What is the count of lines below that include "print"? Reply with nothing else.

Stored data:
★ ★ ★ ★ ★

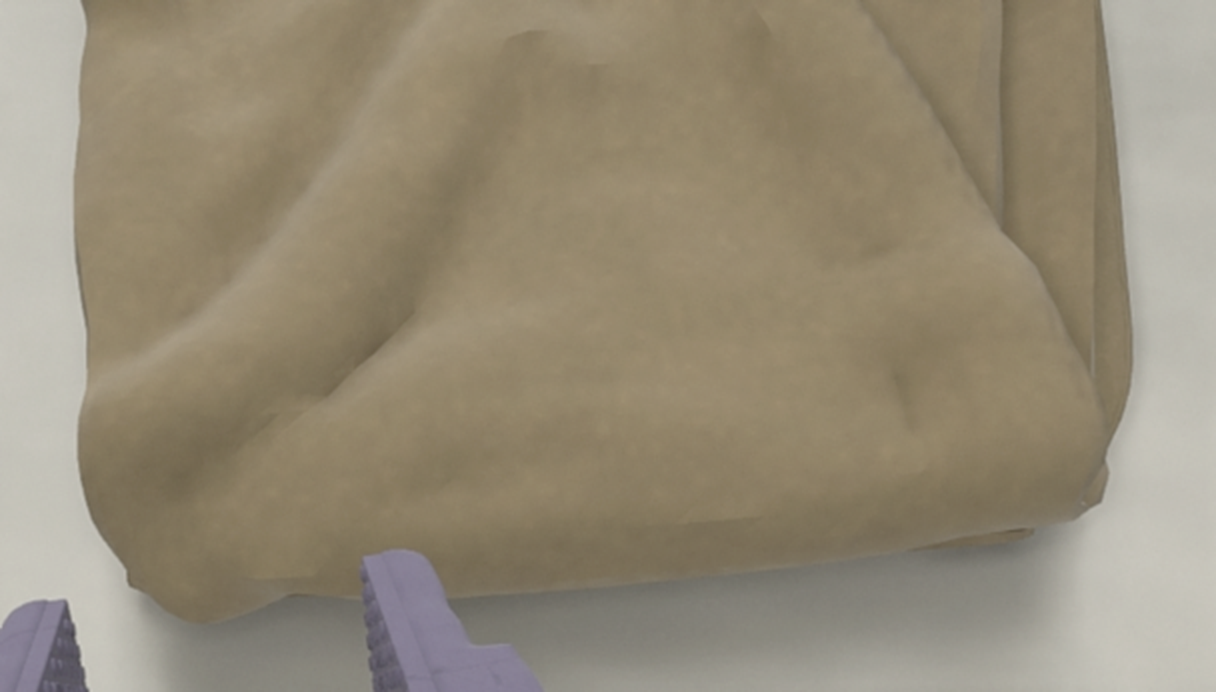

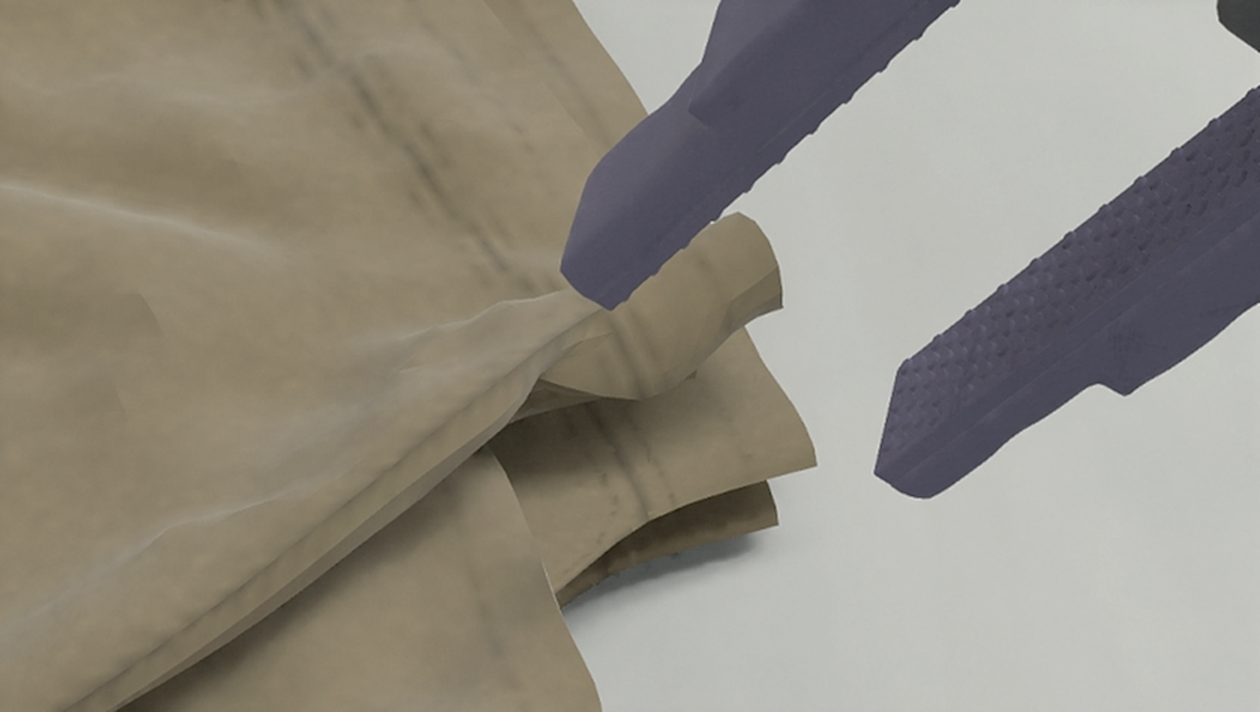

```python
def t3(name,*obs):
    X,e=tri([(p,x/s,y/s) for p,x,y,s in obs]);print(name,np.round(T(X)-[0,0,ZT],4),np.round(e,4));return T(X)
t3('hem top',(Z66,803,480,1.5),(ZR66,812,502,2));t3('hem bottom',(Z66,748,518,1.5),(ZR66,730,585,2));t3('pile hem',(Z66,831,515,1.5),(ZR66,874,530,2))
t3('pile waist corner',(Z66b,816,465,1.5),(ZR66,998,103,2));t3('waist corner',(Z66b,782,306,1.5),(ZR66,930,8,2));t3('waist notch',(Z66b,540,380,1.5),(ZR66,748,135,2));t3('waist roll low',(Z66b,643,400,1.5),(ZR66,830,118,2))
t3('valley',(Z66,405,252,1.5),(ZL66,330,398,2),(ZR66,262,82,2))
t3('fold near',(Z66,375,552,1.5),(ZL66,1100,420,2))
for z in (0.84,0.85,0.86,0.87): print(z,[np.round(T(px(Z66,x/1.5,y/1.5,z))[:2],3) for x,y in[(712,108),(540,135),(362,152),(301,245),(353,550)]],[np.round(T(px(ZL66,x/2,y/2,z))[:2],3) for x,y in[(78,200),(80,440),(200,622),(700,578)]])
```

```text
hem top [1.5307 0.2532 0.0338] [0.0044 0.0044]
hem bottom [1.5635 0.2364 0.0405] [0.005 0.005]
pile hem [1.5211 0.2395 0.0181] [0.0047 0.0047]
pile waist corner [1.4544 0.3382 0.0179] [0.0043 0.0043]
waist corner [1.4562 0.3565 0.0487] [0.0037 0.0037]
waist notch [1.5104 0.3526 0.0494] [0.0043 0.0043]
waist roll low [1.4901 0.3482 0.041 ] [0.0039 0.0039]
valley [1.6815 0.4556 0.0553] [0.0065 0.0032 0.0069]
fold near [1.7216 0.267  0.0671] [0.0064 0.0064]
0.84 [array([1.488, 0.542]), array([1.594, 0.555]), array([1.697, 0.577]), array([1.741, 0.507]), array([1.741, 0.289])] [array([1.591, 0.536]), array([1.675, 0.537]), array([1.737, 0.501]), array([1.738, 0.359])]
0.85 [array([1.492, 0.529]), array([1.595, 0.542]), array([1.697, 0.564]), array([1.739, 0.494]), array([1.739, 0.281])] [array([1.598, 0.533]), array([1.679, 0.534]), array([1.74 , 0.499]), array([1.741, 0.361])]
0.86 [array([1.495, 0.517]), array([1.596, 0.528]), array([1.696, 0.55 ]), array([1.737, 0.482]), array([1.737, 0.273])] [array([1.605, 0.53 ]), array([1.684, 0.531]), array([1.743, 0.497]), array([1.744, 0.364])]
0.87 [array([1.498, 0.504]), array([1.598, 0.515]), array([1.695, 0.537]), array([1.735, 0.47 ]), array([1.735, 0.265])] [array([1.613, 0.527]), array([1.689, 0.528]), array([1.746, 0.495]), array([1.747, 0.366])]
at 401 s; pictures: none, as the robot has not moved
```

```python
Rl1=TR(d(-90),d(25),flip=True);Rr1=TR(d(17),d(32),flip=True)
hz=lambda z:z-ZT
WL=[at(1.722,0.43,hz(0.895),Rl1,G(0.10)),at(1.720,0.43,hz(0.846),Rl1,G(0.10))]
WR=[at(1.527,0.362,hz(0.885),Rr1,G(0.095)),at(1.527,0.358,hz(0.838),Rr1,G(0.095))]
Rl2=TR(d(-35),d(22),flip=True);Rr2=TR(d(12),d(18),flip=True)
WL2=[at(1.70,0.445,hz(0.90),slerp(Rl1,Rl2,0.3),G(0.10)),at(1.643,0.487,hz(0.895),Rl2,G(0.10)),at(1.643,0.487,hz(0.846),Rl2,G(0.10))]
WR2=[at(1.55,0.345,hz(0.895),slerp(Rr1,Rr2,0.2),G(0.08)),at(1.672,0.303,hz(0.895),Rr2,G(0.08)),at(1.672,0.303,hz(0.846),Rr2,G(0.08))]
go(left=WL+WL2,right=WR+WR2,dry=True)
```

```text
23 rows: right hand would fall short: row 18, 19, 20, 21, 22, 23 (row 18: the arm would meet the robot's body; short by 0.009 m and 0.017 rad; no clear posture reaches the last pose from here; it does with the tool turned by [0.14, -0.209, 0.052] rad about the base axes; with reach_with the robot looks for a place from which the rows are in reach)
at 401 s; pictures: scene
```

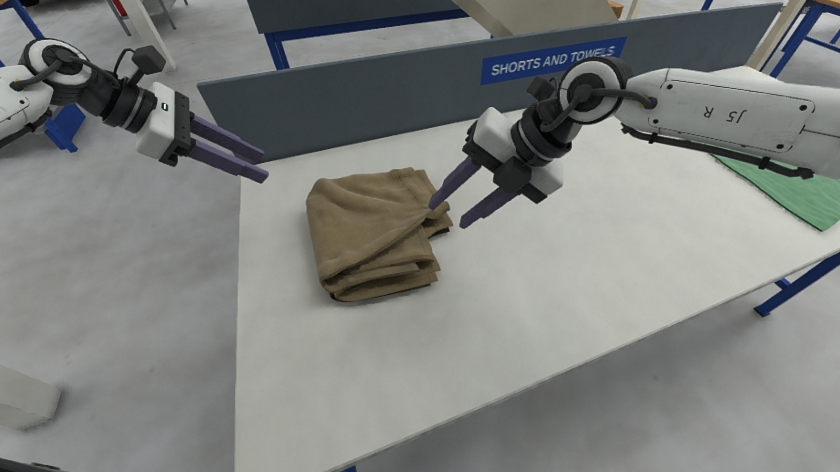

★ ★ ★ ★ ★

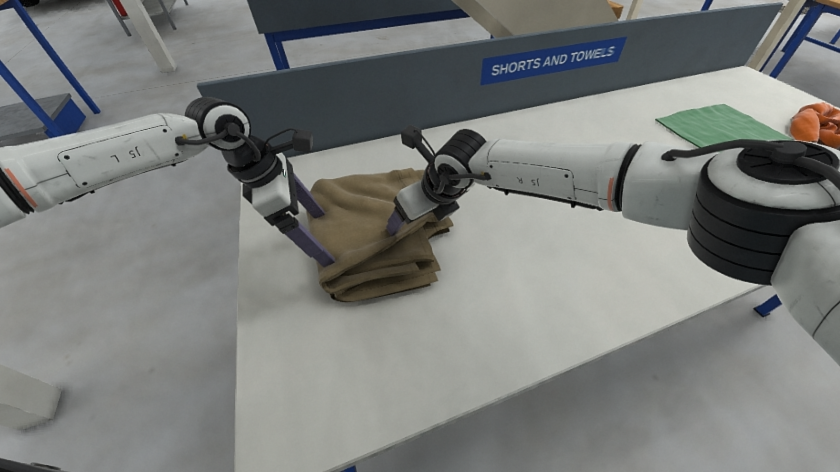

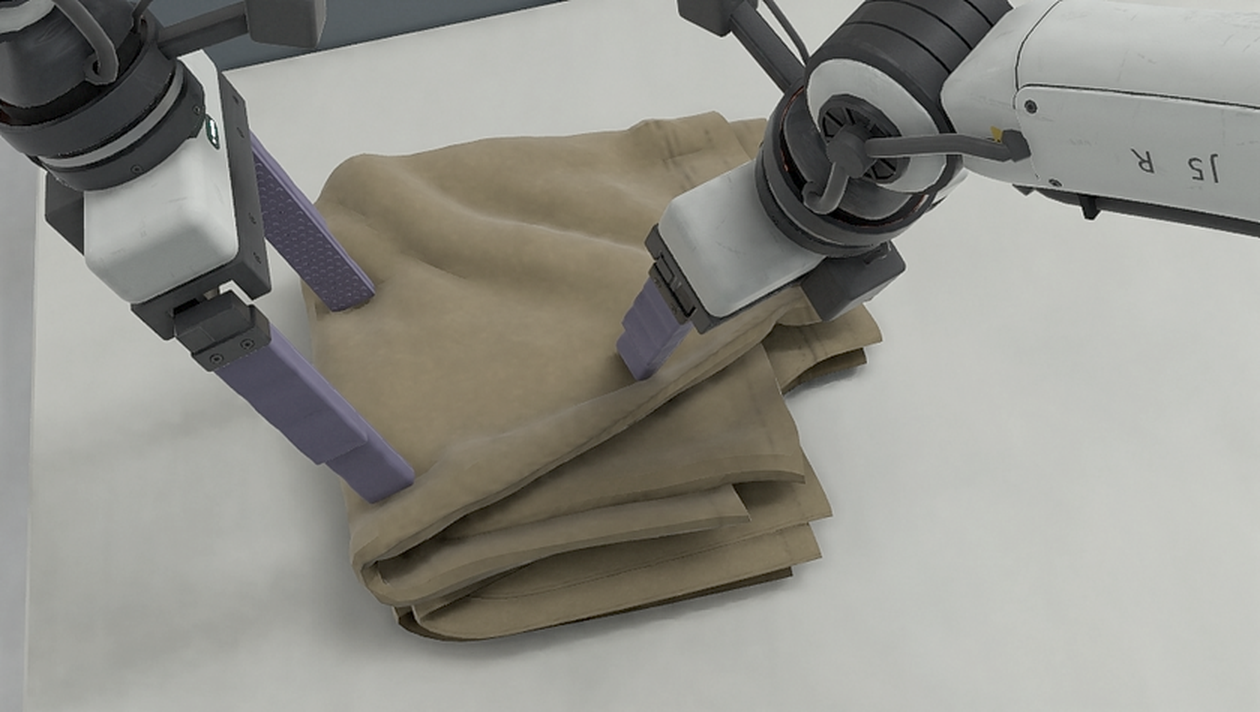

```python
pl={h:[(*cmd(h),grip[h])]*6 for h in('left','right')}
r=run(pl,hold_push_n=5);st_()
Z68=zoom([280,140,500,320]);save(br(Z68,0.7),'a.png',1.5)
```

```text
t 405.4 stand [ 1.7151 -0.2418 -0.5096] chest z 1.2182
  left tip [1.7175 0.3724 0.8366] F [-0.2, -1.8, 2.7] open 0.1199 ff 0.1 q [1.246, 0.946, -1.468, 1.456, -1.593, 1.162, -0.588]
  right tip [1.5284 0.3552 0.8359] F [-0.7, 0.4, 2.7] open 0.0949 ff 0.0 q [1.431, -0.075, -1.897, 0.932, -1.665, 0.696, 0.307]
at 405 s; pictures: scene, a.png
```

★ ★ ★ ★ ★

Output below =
2